Lower courts have struggled to find consistency in deciding what facts will establish adequate contacts by a corporation with the forum state that “relate to” the subject matter of a lawsuit. Courts in Judicial Hellholes® have ceased this opportunity to allow litigation tourism to flourish in their states. Without clear guidance from the U.S. Supreme Court, plaintiff-friendly courts across the country are likely to stretch the boundaries and further extend their jurisdiction over foreign defendants.

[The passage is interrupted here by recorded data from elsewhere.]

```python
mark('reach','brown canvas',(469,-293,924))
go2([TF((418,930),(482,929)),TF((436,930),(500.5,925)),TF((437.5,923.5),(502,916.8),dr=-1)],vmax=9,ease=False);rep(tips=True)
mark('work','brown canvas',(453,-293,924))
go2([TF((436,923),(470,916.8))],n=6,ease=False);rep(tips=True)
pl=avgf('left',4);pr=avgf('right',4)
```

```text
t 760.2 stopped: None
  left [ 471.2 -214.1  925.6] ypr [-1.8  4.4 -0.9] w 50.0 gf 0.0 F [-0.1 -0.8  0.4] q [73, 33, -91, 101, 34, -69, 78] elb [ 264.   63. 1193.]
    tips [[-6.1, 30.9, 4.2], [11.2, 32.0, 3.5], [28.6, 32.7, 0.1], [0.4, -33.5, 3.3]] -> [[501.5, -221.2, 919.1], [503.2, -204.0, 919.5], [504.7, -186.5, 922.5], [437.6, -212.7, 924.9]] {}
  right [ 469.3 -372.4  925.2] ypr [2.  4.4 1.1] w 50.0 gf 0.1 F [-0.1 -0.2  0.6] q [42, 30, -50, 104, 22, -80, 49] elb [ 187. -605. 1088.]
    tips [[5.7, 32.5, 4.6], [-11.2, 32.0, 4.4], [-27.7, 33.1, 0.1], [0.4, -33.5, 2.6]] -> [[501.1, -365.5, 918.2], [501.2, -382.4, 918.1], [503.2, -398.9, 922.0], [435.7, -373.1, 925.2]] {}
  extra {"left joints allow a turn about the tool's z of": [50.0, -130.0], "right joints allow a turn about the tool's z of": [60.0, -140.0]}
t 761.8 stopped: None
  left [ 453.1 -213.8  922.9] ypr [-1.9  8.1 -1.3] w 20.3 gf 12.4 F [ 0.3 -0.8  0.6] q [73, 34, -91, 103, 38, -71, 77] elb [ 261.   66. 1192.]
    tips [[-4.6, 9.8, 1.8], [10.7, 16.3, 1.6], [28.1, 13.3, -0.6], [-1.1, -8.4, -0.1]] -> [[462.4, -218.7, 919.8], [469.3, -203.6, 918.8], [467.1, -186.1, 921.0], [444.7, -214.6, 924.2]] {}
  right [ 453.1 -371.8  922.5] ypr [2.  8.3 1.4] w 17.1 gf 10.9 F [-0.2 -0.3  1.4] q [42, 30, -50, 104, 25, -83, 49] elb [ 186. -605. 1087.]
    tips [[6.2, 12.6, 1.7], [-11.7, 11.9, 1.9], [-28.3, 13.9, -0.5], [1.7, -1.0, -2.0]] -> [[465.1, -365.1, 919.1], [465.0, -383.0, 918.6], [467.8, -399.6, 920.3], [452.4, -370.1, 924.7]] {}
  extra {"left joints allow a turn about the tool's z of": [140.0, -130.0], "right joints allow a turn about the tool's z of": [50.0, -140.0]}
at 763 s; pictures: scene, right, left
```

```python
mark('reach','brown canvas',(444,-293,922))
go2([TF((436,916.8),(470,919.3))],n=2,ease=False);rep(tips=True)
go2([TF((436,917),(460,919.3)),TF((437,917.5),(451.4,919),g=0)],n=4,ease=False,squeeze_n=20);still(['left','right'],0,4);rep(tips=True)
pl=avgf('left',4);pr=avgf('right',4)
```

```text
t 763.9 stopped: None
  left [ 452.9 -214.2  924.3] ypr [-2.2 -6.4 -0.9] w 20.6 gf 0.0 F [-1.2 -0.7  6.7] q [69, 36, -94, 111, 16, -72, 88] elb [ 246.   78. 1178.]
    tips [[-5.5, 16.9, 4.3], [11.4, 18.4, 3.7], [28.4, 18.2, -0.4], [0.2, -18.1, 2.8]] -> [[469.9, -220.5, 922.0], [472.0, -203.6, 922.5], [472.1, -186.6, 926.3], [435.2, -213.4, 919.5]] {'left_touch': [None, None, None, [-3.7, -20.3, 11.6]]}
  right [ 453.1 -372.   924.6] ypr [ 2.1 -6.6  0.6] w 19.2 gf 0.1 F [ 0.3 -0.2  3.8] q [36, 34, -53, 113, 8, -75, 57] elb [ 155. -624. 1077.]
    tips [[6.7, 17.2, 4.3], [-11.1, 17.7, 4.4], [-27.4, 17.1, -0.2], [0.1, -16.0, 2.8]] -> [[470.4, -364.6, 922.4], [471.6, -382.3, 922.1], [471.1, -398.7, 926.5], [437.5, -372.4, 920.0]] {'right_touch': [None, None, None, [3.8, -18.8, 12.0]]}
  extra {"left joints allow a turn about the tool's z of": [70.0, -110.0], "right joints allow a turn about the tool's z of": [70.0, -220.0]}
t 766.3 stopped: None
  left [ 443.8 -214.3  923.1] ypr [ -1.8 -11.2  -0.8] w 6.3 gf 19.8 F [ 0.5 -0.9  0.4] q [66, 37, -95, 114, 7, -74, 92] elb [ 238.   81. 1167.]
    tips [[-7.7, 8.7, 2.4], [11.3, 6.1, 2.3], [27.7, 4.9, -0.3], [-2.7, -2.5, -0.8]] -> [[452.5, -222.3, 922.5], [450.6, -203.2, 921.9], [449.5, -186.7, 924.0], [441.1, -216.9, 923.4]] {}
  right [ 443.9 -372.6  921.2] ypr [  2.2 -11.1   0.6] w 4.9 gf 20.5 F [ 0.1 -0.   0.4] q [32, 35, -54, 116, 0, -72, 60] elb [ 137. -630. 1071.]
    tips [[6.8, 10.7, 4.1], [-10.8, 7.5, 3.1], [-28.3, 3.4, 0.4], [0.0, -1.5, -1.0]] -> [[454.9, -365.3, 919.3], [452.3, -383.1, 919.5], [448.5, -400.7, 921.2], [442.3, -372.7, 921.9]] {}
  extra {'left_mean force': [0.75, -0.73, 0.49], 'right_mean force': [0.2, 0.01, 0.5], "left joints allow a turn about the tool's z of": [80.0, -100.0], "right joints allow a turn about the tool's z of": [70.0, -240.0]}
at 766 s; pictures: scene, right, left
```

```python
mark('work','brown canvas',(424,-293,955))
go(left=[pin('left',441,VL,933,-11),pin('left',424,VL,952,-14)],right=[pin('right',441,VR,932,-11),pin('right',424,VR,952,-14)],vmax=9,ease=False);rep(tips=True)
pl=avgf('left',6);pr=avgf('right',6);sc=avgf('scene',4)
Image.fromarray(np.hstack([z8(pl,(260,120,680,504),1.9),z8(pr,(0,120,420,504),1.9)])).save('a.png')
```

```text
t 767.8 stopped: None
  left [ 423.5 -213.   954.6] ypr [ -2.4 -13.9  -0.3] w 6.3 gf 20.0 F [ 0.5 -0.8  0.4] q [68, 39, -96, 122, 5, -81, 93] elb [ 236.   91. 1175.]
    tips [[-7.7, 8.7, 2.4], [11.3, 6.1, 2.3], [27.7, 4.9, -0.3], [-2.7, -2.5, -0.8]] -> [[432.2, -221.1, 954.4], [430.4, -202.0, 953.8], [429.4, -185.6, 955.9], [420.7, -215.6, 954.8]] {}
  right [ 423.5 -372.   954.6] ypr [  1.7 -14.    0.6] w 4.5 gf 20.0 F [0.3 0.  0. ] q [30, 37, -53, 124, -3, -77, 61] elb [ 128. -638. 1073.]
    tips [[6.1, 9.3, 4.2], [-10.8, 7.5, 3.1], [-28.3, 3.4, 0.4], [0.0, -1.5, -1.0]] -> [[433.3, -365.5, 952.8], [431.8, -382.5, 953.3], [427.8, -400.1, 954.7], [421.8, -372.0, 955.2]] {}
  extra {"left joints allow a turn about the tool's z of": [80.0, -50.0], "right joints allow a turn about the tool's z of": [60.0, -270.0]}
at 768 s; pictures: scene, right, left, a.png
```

The Future of Mallory and Consent-by-Registration Statutes

Justice Samuel Alito’s concurring opinion determined the direction of the Mallory ruling, and his constitutional analysis contains competing elements. On the one hand, Justice Alito concluded that Pennsylvania’s statutory arrangement did not run afoul of due process limitations even though the statutes enable abusive litigation tactics to require corporate defendants to defend lawsuits in infamous trial courts having no connection to the parties or the events at issue.

On the other hand, Justice Alito observed that other constitutional protections, including state sovereignty, federalism, and the dormant commerce clause, are likely infringed by the consent-by-registration statutory arrangement. Justice Alito identified the potentially “devastating” consequences of consent-by-registration laws, which will be most severe for small businesses that cannot afford the risks of remote litigation and may therefore forgo out-of-state expansion altogether.

Accordingly, if constitutional arguments on the alternative grounds he identified had been properly raised, he seemingly would have struck down the statutes. His assessment therefore leaves the constitutionality of Pennsylvania’s consent-by-registration statutes unresolved and subject to further litigation on remand.